Zeven prozagedichten waarin Harm Hendrik het bij één ding probeert te houden

67

Deur

Harm Hendrik ten Napel

Als er een perfecte hoek bestaat, dan alleen voor de half open deur. Ik heb geen andere hoek waar niets op af te dingen valt. Ik niet, maar stel, mijn geliefde kent zelfs deze hoek nog niet en vraagt me: laat het me zien, de schoonheid van de half open deur. Dan zie ik het voor me hoe de deur eruit moet zien. Rest het slechts het beeld te creëren met de deur die ik tot mijn beschikking heb.

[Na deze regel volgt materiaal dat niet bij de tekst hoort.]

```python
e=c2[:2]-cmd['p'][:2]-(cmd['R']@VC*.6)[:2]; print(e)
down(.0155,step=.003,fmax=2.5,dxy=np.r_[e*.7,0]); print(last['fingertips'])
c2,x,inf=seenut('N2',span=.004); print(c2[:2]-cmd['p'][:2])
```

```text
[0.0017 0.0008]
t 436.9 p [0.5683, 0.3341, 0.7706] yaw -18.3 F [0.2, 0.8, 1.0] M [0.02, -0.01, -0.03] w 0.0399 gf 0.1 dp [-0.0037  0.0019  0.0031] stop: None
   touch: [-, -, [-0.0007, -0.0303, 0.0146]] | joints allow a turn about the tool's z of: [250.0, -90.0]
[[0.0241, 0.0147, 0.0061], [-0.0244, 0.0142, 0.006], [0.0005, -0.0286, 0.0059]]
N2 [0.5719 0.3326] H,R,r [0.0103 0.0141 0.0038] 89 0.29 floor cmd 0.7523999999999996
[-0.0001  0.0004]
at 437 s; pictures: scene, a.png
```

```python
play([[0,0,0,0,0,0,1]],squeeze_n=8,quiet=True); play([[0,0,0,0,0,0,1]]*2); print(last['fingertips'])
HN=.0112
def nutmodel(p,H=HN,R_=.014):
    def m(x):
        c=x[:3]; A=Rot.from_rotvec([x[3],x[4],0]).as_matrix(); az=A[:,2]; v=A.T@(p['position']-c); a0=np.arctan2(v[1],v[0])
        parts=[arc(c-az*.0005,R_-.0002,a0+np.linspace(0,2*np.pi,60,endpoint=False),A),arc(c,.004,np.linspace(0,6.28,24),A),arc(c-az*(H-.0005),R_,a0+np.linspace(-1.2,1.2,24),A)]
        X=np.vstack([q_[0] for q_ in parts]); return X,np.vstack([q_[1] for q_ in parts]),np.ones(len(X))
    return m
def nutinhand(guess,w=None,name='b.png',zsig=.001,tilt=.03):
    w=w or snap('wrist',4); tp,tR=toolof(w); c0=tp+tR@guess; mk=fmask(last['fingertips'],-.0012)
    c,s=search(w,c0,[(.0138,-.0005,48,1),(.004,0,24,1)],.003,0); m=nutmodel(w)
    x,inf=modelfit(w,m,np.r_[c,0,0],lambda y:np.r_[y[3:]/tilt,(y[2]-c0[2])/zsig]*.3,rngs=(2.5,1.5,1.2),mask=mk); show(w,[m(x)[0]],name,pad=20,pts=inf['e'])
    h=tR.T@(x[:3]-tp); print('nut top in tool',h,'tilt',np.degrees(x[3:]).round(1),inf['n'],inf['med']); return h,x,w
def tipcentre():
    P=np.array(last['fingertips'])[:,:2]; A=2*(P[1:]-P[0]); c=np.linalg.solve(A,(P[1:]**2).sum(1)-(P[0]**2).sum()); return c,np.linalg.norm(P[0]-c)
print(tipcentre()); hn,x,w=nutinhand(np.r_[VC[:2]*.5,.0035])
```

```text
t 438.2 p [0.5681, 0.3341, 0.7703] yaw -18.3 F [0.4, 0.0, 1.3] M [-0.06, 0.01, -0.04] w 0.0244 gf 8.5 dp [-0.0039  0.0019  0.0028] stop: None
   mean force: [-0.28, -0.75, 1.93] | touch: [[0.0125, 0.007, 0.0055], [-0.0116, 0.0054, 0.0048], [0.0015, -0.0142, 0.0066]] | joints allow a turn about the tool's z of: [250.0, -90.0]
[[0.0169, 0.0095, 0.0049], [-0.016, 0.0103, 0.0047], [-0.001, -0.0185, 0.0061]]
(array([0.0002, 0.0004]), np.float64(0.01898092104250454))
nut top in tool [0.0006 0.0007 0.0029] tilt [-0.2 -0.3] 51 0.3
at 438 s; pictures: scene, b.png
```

Zoals zo vaak bij schoonheid is de creatie een grotere opgave dan de voorstelling. De mooiste hoek van de half open deur is niet van alle kanten even mooi. Het is in feite de mooiste onder de weer mooiste hoek van de toeschouwer tot de half open deur. Hoe achterhaal ik welke dat zijn zonder eindeloos met de deur en mijn geliefde te schuiven? Nee, denk ik steeds opnieuw. Nee, dit is het nog steeds niet.

Net als maanlicht of ochtenddauw moet de mooiste half open deur aangetroffen worden als die er toevallig is. Wacht, blijf staan. Kijk. De mooiste deuropening die je ooit zult zien.

Mijn liefje twijfelt even. Ze loopt naar de deur en opent die. Ze loopt weer terug en kijkt, waarna ze weer iets aan de deur verandert. Ik ga aan de tafel zitten. Ik trek de kurk uit de wijn en schenk mezelf in. Bij kaarslicht mag ik toeschouwer zijn van al haar pogingen.